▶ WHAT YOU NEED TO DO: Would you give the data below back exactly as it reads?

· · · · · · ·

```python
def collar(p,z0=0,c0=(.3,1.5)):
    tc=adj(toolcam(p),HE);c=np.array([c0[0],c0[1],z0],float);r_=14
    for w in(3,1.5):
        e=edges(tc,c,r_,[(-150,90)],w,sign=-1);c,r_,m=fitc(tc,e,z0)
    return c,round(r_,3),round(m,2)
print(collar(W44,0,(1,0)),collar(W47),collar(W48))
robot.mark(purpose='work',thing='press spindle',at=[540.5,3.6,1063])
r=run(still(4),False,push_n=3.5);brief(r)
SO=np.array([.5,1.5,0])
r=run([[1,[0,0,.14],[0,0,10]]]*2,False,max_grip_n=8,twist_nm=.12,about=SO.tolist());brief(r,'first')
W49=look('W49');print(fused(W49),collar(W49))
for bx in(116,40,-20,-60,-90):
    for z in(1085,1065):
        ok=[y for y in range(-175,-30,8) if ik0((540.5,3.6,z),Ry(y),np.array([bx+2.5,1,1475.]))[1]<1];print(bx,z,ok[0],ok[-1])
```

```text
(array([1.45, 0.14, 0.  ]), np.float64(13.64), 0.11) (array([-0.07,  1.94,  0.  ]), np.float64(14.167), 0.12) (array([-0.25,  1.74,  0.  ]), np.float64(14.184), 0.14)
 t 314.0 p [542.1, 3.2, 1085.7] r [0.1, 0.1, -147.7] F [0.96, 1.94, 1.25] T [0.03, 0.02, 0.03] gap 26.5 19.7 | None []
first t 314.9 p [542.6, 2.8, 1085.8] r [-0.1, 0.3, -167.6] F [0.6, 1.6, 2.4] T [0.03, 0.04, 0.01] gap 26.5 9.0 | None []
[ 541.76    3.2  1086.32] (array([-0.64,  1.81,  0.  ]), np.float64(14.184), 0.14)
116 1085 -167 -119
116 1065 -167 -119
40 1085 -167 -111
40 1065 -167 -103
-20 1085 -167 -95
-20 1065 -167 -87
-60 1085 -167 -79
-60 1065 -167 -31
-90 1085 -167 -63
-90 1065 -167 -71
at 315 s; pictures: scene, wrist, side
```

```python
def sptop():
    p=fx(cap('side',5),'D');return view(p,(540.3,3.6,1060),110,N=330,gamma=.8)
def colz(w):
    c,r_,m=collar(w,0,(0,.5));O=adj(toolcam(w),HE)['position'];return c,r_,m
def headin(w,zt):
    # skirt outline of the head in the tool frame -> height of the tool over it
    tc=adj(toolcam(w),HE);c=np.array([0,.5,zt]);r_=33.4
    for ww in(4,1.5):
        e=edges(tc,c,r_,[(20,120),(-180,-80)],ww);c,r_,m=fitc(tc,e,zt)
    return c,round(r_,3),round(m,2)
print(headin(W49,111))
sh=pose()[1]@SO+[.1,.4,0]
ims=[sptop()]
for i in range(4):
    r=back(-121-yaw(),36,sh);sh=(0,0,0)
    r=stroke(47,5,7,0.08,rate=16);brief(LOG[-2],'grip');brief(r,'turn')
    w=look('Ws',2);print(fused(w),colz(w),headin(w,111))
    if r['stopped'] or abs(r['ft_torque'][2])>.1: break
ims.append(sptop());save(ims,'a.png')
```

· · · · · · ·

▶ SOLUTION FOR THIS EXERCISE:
```python
def collar(p,z0=0,c0=(.3,1.5)):
    tc=adj(toolcam(p),HE);c=np.array([c0[0],c0[1],z0],float);r_=14
    for w in(3,1.5):
        e=edges(tc,c,r_,[(-150,90)],w,sign=-1);c,r_,m=fitc(tc,e,z0)
    return c,round(r_,3),round(m,2)
print(collar(W44,0,(1,0)),collar(W47),collar(W48))
robot.mark(purpose='work',thing='press spindle',at=[540.5,3.6,1063])
r=run(still(4),False,push_n=3.5);brief(r)
SO=np.array([.5,1.5,0])
r=run([[1,[0,0,.14],[0,0,10]]]*2,False,max_grip_n=8,twist_nm=.12,about=SO.tolist());brief(r,'first')
W49=look('W49');print(fused(W49),collar(W49))
for bx in(116,40,-20,-60,-90):
    for z in(1085,1065):
        ok=[y for y in range(-175,-30,8) if ik0((540.5,3.6,z),Ry(y),np.array([bx+2.5,1,1475.]))[1]<1];print(bx,z,ok[0],ok[-1])
```

```text
(array([1.45, 0.14, 0.  ]), np.float64(13.64), 0.11) (array([-0.07,  1.94,  0.  ]), np.float64(14.167), 0.12) (array([-0.25,  1.74,  0.  ]), np.float64(14.184), 0.14)
 t 314.0 p [542.1, 3.2, 1085.7] r [0.1, 0.1, -147.7] F [0.96, 1.94, 1.25] T [0.03, 0.02, 0.03] gap 26.5 19.7 | None []
first t 314.9 p [542.6, 2.8, 1085.8] r [-0.1, 0.3, -167.6] F [0.6, 1.6, 2.4] T [0.03, 0.04, 0.01] gap 26.5 9.0 | None []
[ 541.76    3.2  1086.32] (array([-0.64,  1.81,  0.  ]), np.float64(14.184), 0.14)
116 1085 -167 -119
116 1065 -167 -119
40 1085 -167 -111
40 1065 -167 -103
-20 1085 -167 -95
-20 1065 -167 -87
-60 1085 -167 -79
-60 1065 -167 -31
-90 1085 -167 -63
-90 1065 -167 -71
at 315 s; pictures: scene, wrist, side
```

```python
def sptop():
    p=fx(cap('side',5),'D');return view(p,(540.3,3.6,1060),110,N=330,gamma=.8)
def colz(w):
    c,r_,m=collar(w,0,(0,.5));O=adj(toolcam(w),HE)['position'];return c,r_,m
def headin(w,zt):
    # skirt outline of the head in the tool frame -> height of the tool over it
    tc=adj(toolcam(w),HE);c=np.array([0,.5,zt]);r_=33.4
    for ww in(4,1.5):
        e=edges(tc,c,r_,[(20,120),(-180,-80)],ww);c,r_,m=fitc(tc,e,zt)
    return c,round(r_,3),round(m,2)
print(headin(W49,111))
sh=pose()[1]@SO+[.1,.4,0]
ims=[sptop()]
for i in range(4):
    r=back(-121-yaw(),36,sh);sh=(0,0,0)
    r=stroke(47,5,7,0.08,rate=16);brief(LOG[-2],'grip');brief(r,'turn')
    w=look('Ws',2);print(fused(w),colz(w),headin(w,111))
    if r['stopped'] or abs(r['ft_torque'][2])>.1: break
ims.append(sptop());save(ims,'a.png')
```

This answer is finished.